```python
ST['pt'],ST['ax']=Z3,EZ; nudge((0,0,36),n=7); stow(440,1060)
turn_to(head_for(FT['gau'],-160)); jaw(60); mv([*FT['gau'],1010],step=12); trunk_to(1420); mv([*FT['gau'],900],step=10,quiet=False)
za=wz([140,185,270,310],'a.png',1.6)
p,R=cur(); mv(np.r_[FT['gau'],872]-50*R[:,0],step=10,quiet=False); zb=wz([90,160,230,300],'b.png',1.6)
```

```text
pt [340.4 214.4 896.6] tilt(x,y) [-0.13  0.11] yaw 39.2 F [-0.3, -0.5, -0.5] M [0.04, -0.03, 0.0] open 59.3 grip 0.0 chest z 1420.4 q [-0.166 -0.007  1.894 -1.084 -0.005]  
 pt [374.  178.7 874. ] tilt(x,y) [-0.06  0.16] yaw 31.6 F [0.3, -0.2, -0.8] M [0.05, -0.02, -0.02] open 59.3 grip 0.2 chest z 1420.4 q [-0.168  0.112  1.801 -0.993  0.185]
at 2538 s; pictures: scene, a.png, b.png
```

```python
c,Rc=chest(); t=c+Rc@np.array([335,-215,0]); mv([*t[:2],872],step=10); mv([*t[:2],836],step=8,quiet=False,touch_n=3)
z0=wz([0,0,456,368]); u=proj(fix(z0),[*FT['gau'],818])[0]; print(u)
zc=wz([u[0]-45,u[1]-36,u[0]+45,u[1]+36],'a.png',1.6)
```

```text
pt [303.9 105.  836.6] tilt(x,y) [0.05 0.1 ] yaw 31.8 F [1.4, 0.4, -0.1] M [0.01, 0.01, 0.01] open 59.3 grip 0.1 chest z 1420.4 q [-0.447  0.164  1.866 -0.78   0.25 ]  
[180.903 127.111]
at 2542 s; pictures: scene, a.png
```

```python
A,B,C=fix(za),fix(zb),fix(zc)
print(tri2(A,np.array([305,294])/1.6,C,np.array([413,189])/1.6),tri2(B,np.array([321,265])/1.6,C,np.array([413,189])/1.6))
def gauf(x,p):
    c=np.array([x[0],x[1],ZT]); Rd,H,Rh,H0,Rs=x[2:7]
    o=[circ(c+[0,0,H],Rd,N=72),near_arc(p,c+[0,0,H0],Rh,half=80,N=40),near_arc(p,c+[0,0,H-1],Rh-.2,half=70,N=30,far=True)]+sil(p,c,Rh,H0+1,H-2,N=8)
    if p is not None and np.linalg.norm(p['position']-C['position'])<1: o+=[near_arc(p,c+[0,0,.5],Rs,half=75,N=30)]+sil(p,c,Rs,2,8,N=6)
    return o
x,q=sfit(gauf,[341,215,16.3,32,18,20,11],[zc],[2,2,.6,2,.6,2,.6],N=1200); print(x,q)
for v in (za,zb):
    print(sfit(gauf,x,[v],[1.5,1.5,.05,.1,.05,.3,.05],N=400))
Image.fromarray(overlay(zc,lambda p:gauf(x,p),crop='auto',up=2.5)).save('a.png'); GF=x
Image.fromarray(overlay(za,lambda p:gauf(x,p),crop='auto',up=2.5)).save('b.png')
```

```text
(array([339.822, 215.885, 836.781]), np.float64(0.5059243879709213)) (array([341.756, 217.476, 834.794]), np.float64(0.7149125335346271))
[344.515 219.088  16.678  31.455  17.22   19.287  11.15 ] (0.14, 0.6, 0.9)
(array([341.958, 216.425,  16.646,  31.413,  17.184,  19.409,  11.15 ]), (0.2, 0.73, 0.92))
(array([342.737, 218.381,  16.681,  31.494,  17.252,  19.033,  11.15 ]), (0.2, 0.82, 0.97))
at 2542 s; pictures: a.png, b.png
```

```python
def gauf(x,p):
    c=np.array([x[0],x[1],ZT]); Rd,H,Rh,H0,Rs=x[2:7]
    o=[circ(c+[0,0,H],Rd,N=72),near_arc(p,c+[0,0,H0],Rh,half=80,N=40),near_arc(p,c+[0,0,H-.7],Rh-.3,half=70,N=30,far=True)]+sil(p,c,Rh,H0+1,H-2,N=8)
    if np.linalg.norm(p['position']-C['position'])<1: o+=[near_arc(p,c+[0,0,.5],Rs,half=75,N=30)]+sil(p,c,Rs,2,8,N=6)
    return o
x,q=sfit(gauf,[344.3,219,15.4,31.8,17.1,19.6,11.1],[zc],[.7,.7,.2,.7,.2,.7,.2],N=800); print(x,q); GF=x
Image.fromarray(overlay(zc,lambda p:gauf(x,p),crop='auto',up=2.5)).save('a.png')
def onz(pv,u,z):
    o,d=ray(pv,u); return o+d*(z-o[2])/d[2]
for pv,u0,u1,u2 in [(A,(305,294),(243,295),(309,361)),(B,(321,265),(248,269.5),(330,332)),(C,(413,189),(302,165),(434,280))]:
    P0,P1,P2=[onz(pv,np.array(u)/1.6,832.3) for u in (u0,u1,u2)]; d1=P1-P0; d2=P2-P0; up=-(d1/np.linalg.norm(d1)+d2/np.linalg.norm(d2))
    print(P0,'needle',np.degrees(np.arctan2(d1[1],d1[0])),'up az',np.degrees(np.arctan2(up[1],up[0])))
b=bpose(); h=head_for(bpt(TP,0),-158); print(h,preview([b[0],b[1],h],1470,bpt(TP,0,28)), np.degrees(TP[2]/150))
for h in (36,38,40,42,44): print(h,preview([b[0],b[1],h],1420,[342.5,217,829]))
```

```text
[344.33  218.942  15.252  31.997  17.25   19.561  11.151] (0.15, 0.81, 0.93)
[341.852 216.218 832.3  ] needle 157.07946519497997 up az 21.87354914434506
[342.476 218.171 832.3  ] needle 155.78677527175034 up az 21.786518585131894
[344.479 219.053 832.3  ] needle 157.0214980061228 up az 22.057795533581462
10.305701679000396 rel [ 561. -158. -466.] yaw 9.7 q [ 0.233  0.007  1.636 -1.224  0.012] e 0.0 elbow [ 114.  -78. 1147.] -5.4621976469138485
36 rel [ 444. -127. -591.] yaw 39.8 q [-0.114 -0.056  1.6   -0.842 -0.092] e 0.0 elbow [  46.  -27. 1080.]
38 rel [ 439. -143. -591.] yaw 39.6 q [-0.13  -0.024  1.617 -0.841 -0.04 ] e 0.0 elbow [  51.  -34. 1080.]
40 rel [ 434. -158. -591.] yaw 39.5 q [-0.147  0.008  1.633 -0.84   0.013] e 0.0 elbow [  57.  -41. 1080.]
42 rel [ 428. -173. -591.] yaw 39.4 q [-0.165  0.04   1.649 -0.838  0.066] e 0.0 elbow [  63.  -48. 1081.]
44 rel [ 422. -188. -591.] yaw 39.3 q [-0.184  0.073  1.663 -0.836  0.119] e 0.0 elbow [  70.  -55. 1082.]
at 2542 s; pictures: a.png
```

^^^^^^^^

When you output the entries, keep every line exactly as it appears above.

```python
ST['pt'],ST['ax']=Z3,EZ; nudge((0,0,36),n=7); stow(440,1060)
turn_to(head_for(FT['gau'],-160)); jaw(60); mv([*FT['gau'],1010],step=12); trunk_to(1420); mv([*FT['gau'],900],step=10,quiet=False)
za=wz([140,185,270,310],'a.png',1.6)
p,R=cur(); mv(np.r_[FT['gau'],872]-50*R[:,0],step=10,quiet=False); zb=wz([90,160,230,300],'b.png',1.6)
```

```text
pt [340.4 214.4 896.6] tilt(x,y) [-0.13  0.11] yaw 39.2 F [-0.3, -0.5, -0.5] M [0.04, -0.03, 0.0] open 59.3 grip 0.0 chest z 1420.4 q [-0.166 -0.007  1.894 -1.084 -0.005]  
 pt [374.  178.7 874. ] tilt(x,y) [-0.06  0.16] yaw 31.6 F [0.3, -0.2, -0.8] M [0.05, -0.02, -0.02] open 59.3 grip 0.2 chest z 1420.4 q [-0.168  0.112  1.801 -0.993  0.185]
at 2538 s; pictures: scene, a.png, b.png
```

```python
c,Rc=chest(); t=c+Rc@np.array([335,-215,0]); mv([*t[:2],872],step=10); mv([*t[:2],836],step=8,quiet=False,touch_n=3)
z0=wz([0,0,456,368]); u=proj(fix(z0),[*FT['gau'],818])[0]; print(u)
zc=wz([u[0]-45,u[1]-36,u[0]+45,u[1]+36],'a.png',1.6)
```

```text
pt [303.9 105.  836.6] tilt(x,y) [0.05 0.1 ] yaw 31.8 F [1.4, 0.4, -0.1] M [0.01, 0.01, 0.01] open 59.3 grip 0.1 chest z 1420.4 q [-0.447  0.164  1.866 -0.78   0.25 ]  
[180.903 127.111]
at 2542 s; pictures: scene, a.png
```

```python
A,B,C=fix(za),fix(zb),fix(zc)
print(tri2(A,np.array([305,294])/1.6,C,np.array([413,189])/1.6),tri2(B,np.array([321,265])/1.6,C,np.array([413,189])/1.6))
def gauf(x,p):
    c=np.array([x[0],x[1],ZT]); Rd,H,Rh,H0,Rs=x[2:7]
    o=[circ(c+[0,0,H],Rd,N=72),near_arc(p,c+[0,0,H0],Rh,half=80,N=40),near_arc(p,c+[0,0,H-1],Rh-.2,half=70,N=30,far=True)]+sil(p,c,Rh,H0+1,H-2,N=8)
    if p is not None and np.linalg.norm(p['position']-C['position'])<1: o+=[near_arc(p,c+[0,0,.5],Rs,half=75,N=30)]+sil(p,c,Rs,2,8,N=6)
    return o
x,q=sfit(gauf,[341,215,16.3,32,18,20,11],[zc],[2,2,.6,2,.6,2,.6],N=1200); print(x,q)
for v in (za,zb):
    print(sfit(gauf,x,[v],[1.5,1.5,.05,.1,.05,.3,.05],N=400))
Image.fromarray(overlay(zc,lambda p:gauf(x,p),crop='auto',up=2.5)).save('a.png'); GF=x
Image.fromarray(overlay(za,lambda p:gauf(x,p),crop='auto',up=2.5)).save('b.png')
```

```text
(array([339.822, 215.885, 836.781]), np.float64(0.5059243879709213)) (array([341.756, 217.476, 834.794]), np.float64(0.7149125335346271))
[344.515 219.088  16.678  31.455  17.22   19.287  11.15 ] (0.14, 0.6, 0.9)
(array([341.958, 216.425,  16.646,  31.413,  17.184,  19.409,  11.15 ]), (0.2, 0.73, 0.92))
(array([342.737, 218.381,  16.681,  31.494,  17.252,  19.033,  11.15 ]), (0.2, 0.82, 0.97))
at 2542 s; pictures: a.png, b.png
```

```python
def gauf(x,p):
    c=np.array([x[0],x[1],ZT]); Rd,H,Rh,H0,Rs=x[2:7]
    o=[circ(c+[0,0,H],Rd,N=72),near_arc(p,c+[0,0,H0],Rh,half=80,N=40),near_arc(p,c+[0,0,H-.7],Rh-.3,half=70,N=30,far=True)]+sil(p,c,Rh,H0+1,H-2,N=8)
    if np.linalg.norm(p['position']-C['position'])<1: o+=[near_arc(p,c+[0,0,.5],Rs,half=75,N=30)]+sil(p,c,Rs,2,8,N=6)
    return o
x,q=sfit(gauf,[344.3,219,15.4,31.8,17.1,19.6,11.1],[zc],[.7,.7,.2,.7,.2,.7,.2],N=800); print(x,q); GF=x
Image.fromarray(overlay(zc,lambda p:gauf(x,p),crop='auto',up=2.5)).save('a.png')
def onz(pv,u,z):
    o,d=ray(pv,u); return o+d*(z-o[2])/d[2]
for pv,u0,u1,u2 in [(A,(305,294),(243,295),(309,361)),(B,(321,265),(248,269.5),(330,332)),(C,(413,189),(302,165),(434,280))]:
    P0,P1,P2=[onz(pv,np.array(u)/1.6,832.3) for u in (u0,u1,u2)]; d1=P1-P0; d2=P2-P0; up=-(d1/np.linalg.norm(d1)+d2/np.linalg.norm(d2))
    print(P0,'needle',np.degrees(np.arctan2(d1[1],d1[0])),'up az',np.degrees(np.arctan2(up[1],up[0])))
b=bpose(); h=head_for(bpt(TP,0),-158); print(h,preview([b[0],b[1],h],1470,bpt(TP,0,28)), np.degrees(TP[2]/150))
for h in (36,38,40,42,44): print(h,preview([b[0],b[1],h],1420,[342.5,217,829]))
```

```text
[344.33  218.942  15.252  31.997  17.25   19.561  11.151] (0.15, 0.81, 0.93)
[341.852 216.218 832.3  ] needle 157.07946519497997 up az 21.87354914434506
[342.476 218.171 832.3  ] needle 155.78677527175034 up az 21.786518585131894
[344.479 219.053 832.3  ] needle 157.0214980061228 up az 22.057795533581462
10.305701679000396 rel [ 561. -158. -466.] yaw 9.7 q [ 0.233  0.007  1.636 -1.224  0.012] e 0.0 elbow [ 114.  -78. 1147.] -5.4621976469138485
36 rel [ 444. -127. -591.] yaw 39.8 q [-0.114 -0.056  1.6   -0.842 -0.092] e 0.0 elbow [  46.  -27. 1080.]
38 rel [ 439. -143. -591.] yaw 39.6 q [-0.13  -0.024  1.617 -0.841 -0.04 ] e 0.0 elbow [  51.  -34. 1080.]
40 rel [ 434. -158. -591.] yaw 39.5 q [-0.147  0.008  1.633 -0.84   0.013] e 0.0 elbow [  57.  -41. 1080.]
42 rel [ 428. -173. -591.] yaw 39.4 q [-0.165  0.04   1.649 -0.838  0.066] e 0.0 elbow [  63.  -48. 1081.]
44 rel [ 422. -188. -591.] yaw 39.3 q [-0.184  0.073  1.663 -0.836  0.119] e 0.0 elbow [  70.  -55. 1082.]
at 2542 s; pictures: a.png
```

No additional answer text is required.